Barbara Wolfe asked Hurd: If you compare the distribution of prime age individuals, say 25-45 years old, do you know what the distribution of the HRS looks like? What proportion, for example, in the lowest quintile, are actually in the HRS? Has anyone ever tried to do that kind of comparison? How useful would some of the numbers presented be, with respect to the entire age distribution? The HRS is a really rich data set, but if it misses the lowest tail, then it is less promising.
Hurd responded that the poverty rate in the HRS is very close to the CPS poverty rate, within half a percentage point. He explained that they reweight to CPS totals along a number of dimensions; and that has been studied a lot, and there is no known substantial bias in HRS recruitment. The baseline response rate was 80 percent. Very large differential nonresponse by some variable is therefore needed in order to get a lot of bias when the response rate is that high.
Wolfe wanted to emphasize that, in the work that she and colleagues have done at the University of Wisconsin, they looked at the risk of having income go below the poverty line or move into near poverty if someone has a health or cognitive effect. They found that the risk is strong for those who are very close to the poverty line, but it is not relevant for people who are at 400 times or even 300 times the poverty line. So the risk is important for a small group.
Although she is sure there is a lot of overlap between people with less than a high school education and those with low income, if he did that by initial level, maybe in the first year they are in the survey, or some average, he will probably find higher risk for people with low income than he calculated using education.
Hurd explained that they thought about doing the analysis by income or wealth but decided not to because of the classification error on income and wealth.
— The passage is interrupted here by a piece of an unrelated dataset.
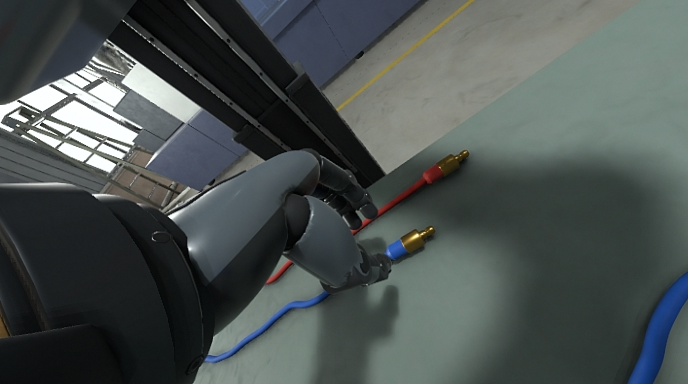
They do as much as they can, but they have to admit that it is inaccurate. As a number of the presentations today have shown, people with low incomes have a high ratio of spending to income.
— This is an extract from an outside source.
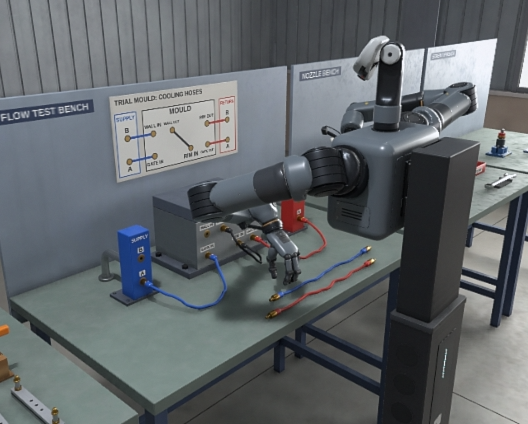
Michael O’Grady (NORC at the University of Chicago) asked Jessica Banthin when she moved to adjusted income and used 5 percent of assets, was there anything special about 5 percent or she just needed to pick something to move forward? Also, because part of what has been discussed or at least implied is that different assets are more or less fungible or available, or even originally planned to be used for things like health care spending, what are the options in terms of thinking about different kinds of assets using MEPS?
Banthin explained that, regarding the adjusted income and 5 percent of assets, that was just a rough approximation. She wanted to move forward and give a simple approach to provoke this conversation. She repeated that a more careful analysis would have separated by retirement status, not age.